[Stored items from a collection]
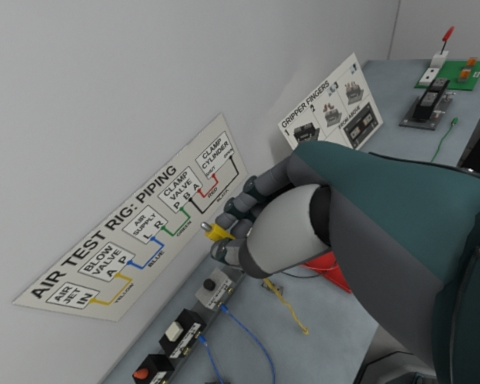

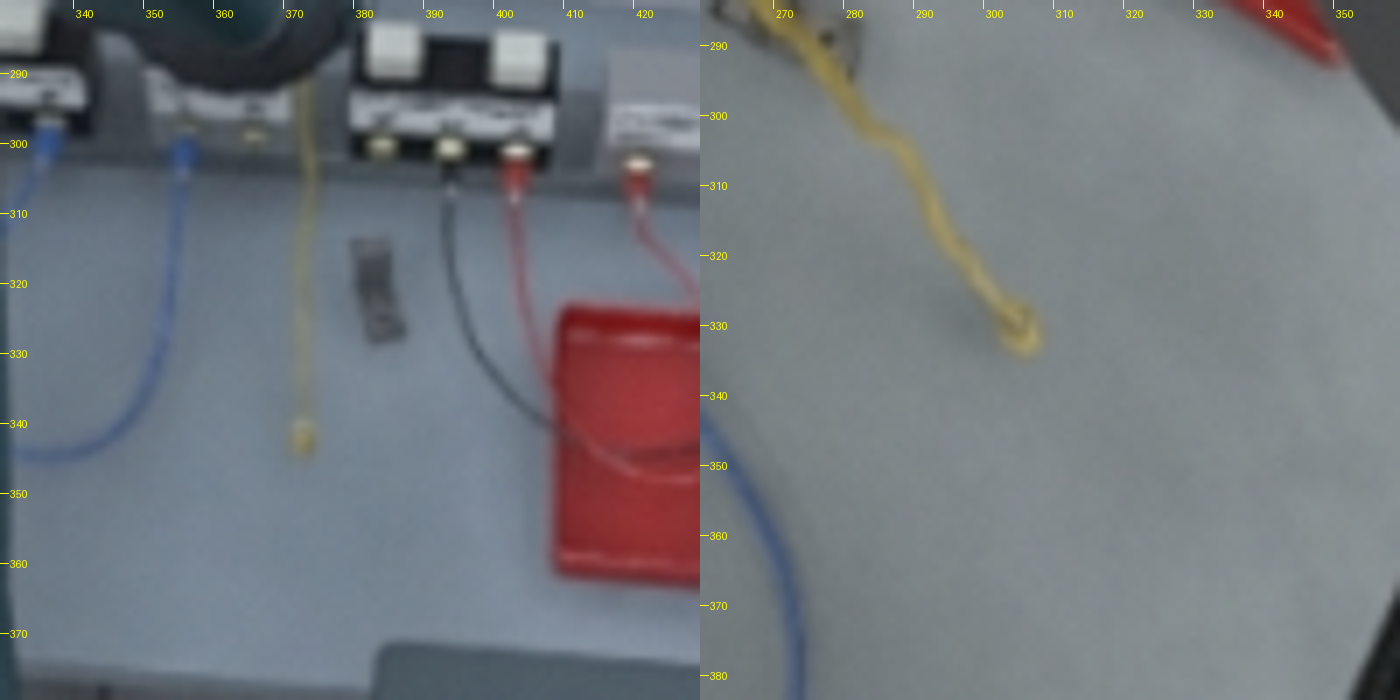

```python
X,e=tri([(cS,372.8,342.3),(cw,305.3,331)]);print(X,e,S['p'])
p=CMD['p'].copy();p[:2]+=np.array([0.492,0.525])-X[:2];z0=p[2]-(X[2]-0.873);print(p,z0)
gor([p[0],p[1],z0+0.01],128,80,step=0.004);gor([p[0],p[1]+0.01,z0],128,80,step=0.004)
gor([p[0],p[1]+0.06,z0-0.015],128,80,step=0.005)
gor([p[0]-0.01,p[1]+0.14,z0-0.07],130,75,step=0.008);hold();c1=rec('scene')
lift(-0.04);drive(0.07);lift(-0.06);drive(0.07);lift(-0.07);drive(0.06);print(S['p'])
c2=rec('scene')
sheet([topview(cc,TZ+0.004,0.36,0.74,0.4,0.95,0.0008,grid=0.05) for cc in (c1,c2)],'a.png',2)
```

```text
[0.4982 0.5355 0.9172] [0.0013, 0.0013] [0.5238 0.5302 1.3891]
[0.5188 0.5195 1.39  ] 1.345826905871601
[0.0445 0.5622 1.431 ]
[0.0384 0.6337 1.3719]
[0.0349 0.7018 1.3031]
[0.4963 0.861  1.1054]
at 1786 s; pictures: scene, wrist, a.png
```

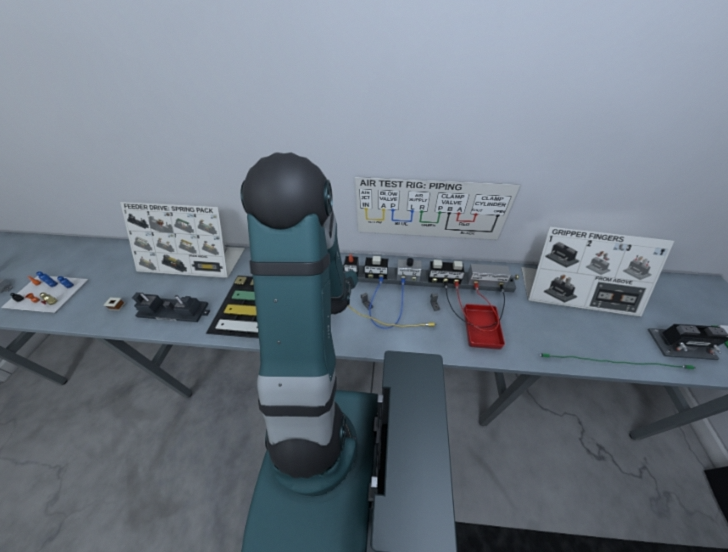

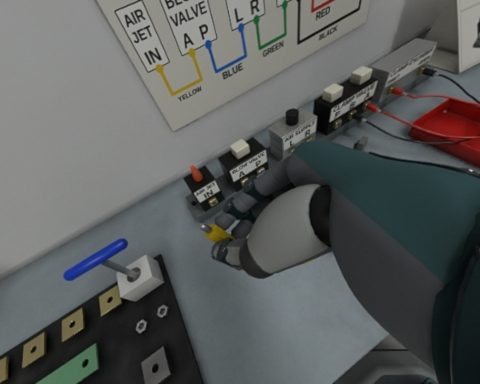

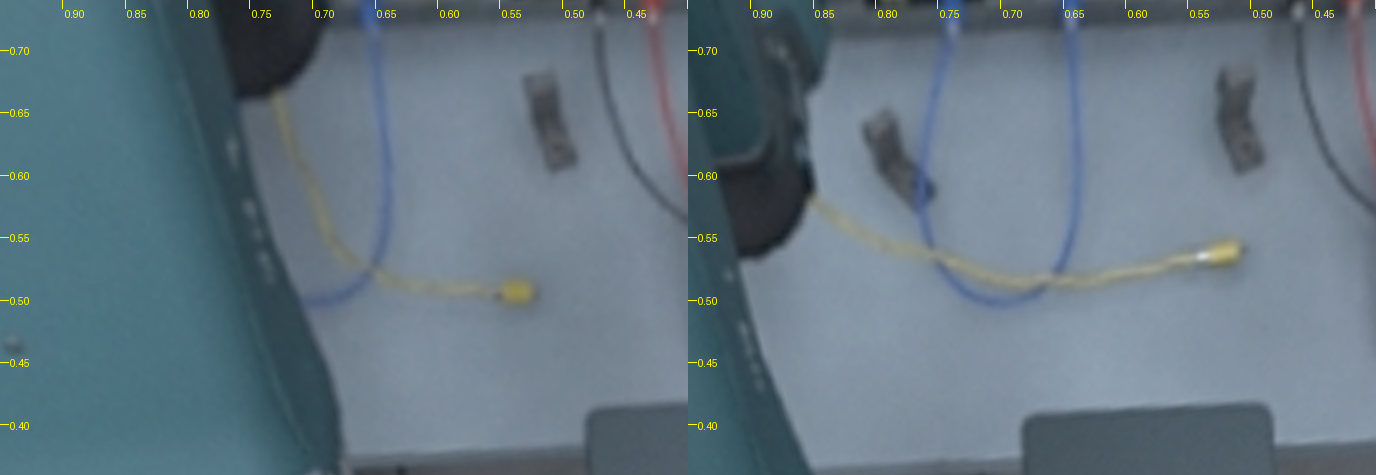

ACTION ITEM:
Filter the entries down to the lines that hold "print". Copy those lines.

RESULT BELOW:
X,e=tri([(cS,372.8,342.3),(cw,305.3,331)]);print(X,e,S['p'])
p=CMD['p'].copy();p[:2]+=np.array([0.492,0.525])-X[:2];z0=p[2]-(X[2]-0.873);print(p,z0)
lift(-0.04);drive(0.07);lift(-0.06);drive(0.07);lift(-0.07);drive(0.06);print(S['p'])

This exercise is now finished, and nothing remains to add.